Id. at 182 (emphasis added).

Finally, Scott held in contradiction to Kolender, that the defendants had to show the statute was vague in all of its applications:

So long as a statute does not threaten to infringe on the exercise of First Amendment or other constitutional rights, however, such ambiguities, even if numerous, do not justify the invalidation of a statute on its face. In order to succeed on a facial vagueness challenge to a legislative measure that does not threaten constitutionally protected conduct . . . a party must do more than identify some instances in which the application of the statute may be uncertain or ambiguous; he must demonstrate that the law is impermissibly vague in all of its applications.
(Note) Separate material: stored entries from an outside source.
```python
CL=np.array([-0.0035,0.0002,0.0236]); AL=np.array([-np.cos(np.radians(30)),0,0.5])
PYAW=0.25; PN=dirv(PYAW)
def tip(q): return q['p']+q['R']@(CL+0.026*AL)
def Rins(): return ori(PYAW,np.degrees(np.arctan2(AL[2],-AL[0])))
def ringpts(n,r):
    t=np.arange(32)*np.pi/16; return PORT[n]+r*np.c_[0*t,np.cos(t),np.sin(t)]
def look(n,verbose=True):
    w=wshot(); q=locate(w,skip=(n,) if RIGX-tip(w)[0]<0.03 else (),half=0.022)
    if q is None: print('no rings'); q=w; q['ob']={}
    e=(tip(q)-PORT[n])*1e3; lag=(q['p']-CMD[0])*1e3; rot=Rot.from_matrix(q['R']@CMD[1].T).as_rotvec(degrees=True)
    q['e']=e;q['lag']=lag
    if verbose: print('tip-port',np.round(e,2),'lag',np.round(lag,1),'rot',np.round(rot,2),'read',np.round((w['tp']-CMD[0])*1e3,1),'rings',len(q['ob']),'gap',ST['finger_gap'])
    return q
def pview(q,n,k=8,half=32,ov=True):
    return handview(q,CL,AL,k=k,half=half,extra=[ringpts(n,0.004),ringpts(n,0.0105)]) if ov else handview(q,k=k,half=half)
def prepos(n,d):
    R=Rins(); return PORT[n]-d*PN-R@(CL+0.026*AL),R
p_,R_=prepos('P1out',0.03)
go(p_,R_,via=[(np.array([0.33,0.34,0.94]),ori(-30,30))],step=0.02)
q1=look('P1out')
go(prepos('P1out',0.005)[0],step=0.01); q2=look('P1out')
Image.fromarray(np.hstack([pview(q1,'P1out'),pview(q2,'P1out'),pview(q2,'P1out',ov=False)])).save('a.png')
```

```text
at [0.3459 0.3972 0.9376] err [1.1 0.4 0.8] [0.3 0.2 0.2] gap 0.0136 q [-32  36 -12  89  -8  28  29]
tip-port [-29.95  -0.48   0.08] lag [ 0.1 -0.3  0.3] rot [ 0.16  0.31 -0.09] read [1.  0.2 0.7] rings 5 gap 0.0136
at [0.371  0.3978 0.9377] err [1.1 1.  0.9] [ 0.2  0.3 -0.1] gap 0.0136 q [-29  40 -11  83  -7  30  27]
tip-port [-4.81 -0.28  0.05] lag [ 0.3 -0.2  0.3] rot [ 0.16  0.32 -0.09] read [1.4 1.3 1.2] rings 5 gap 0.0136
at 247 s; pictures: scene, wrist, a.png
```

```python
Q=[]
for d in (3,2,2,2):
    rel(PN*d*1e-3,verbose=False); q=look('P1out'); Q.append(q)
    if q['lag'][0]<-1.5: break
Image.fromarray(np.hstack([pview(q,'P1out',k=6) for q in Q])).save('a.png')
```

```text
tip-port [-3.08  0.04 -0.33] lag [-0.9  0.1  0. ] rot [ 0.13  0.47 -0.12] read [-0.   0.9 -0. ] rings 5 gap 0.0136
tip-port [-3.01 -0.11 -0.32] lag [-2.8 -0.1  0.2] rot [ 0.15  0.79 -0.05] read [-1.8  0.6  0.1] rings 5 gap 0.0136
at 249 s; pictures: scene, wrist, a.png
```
Scott, 26 Ca. Rptr. 2d at 183 (emphasis added) (internal quotation marks, citations, and emphasis omitted) (ellipses in original). As mentioned before, Kolender, however, indicated that "[t]his concern has, at times, led us to invalidate a criminal statute on its face even when it could conceivably have had some valid application." 461 U.S. at 358 n.8 (emphasis added) (citations omitted). In light of the foregoing and the specific analysis regarding Rule 3(5) supra, Scott cannot be considered persuasive.

In Clark, the camping prohibition was similar to the instant case but did not include the limiting language "remaining for prolonged or repetitious periods . . . not associated with ordinary recreational use" in Scott:

Camping is defined as

"the use of park land for living accommodation purposes such as sleeping activities, or making preparations to sleep (including the laying down of bedding for the purpose of sleeping), or storing personal belongings, or making any fire, or using any tents or . . . other structure . . . for sleeping or doing any digging or earth breaking or carrying on cooking activities."

These activities, the regulation provides, "constitute camping when it reasonably appears, in light of all the circumstances, that the participants, in conducting these activities, are in fact using the area as a living accommodation regardless of the intent of the participants or the nature of any other activities in which they may also be engaging."